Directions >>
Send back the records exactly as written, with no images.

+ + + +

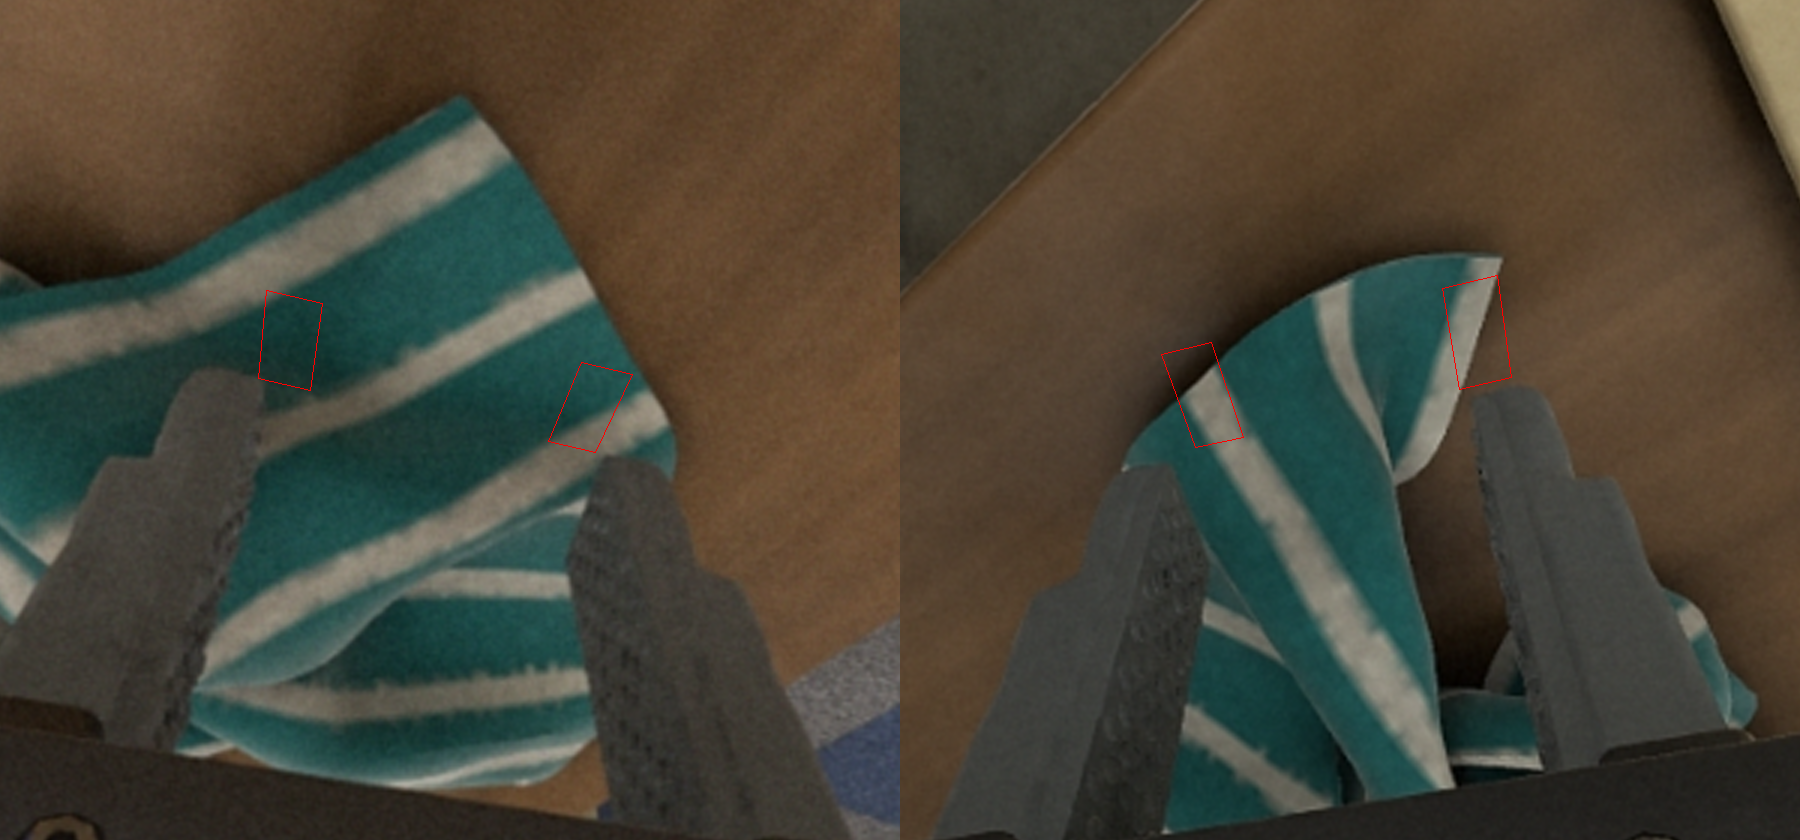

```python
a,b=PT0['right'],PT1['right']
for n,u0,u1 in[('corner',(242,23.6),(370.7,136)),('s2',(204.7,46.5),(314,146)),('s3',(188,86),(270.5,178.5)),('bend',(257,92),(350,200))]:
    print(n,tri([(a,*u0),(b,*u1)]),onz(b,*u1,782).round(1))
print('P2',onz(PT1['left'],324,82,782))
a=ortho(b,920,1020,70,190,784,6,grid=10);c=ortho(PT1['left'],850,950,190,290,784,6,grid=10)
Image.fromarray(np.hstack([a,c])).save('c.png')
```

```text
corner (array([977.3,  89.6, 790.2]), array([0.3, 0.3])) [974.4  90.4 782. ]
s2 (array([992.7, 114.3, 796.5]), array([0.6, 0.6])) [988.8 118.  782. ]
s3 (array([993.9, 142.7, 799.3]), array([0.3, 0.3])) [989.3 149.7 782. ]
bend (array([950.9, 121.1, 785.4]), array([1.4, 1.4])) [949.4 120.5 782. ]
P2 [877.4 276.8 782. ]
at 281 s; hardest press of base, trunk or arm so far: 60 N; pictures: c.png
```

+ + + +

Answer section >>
```python
a,b=PT0['right'],PT1['right']
for n,u0,u1 in[('corner',(242,23.6),(370.7,136)),('s2',(204.7,46.5),(314,146)),('s3',(188,86),(270.5,178.5)),('bend',(257,92),(350,200))]:
    print(n,tri([(a,*u0),(b,*u1)]),onz(b,*u1,782).round(1))
print('P2',onz(PT1['left'],324,82,782))
a=ortho(b,920,1020,70,190,784,6,grid=10);c=ortho(PT1['left'],850,950,190,290,784,6,grid=10)
Image.fromarray(np.hstack([a,c])).save('c.png')
```

```text
corner (array([977.3,  89.6, 790.2]), array([0.3, 0.3])) [974.4  90.4 782. ]
s2 (array([992.7, 114.3, 796.5]), array([0.6, 0.6])) [988.8 118.  782. ]
s3 (array([993.9, 142.7, 799.3]), array([0.3, 0.3])) [989.3 149.7 782. ]
bend (array([950.9, 121.1, 785.4]), array([1.4, 1.4])) [949.4 120.5 782. ]
P2 [877.4 276.8 782. ]
at 281 s; hardest press of base, trunk or arm so far: 60 N; pictures: c.png
```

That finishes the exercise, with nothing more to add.